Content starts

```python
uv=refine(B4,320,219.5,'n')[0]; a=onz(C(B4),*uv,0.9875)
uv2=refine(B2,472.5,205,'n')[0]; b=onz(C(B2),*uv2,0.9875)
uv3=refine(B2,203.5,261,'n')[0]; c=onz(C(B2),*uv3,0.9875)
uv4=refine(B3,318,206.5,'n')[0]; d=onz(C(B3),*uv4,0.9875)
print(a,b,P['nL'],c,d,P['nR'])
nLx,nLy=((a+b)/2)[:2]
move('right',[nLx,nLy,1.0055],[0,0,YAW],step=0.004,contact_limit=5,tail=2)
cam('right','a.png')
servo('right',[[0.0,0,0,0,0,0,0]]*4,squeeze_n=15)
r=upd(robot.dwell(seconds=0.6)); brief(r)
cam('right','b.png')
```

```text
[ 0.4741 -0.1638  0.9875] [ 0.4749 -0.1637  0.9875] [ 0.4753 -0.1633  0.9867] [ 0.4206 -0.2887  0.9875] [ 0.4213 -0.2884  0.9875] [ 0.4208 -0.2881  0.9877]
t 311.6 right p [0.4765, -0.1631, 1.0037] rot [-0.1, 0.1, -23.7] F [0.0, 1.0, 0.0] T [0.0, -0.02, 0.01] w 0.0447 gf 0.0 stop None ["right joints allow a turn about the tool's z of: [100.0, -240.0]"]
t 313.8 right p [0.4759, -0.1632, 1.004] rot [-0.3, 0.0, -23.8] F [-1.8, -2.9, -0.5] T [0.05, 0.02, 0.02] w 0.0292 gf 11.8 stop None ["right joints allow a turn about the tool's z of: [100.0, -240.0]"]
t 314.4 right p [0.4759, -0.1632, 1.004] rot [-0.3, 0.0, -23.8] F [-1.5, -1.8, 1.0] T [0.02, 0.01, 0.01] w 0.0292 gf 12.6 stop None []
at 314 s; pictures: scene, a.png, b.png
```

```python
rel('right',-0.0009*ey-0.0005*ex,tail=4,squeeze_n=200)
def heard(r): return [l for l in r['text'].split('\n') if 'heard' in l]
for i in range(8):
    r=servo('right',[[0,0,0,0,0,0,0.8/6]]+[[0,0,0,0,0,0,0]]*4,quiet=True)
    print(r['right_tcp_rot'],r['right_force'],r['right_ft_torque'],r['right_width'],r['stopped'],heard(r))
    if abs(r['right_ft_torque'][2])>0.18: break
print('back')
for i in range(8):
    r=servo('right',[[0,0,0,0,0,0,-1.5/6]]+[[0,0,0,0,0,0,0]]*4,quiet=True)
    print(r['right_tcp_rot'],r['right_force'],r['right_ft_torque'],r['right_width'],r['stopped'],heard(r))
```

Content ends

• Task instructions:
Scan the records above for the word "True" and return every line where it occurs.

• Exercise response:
    r=servo('right',[[0,0,0,0,0,0,0.8/6]]+[[0,0,0,0,0,0,0]]*4,quiet=True)
    r=servo('right',[[0,0,0,0,0,0,-1.5/6]]+[[0,0,0,0,0,0,0]]*4,quiet=True)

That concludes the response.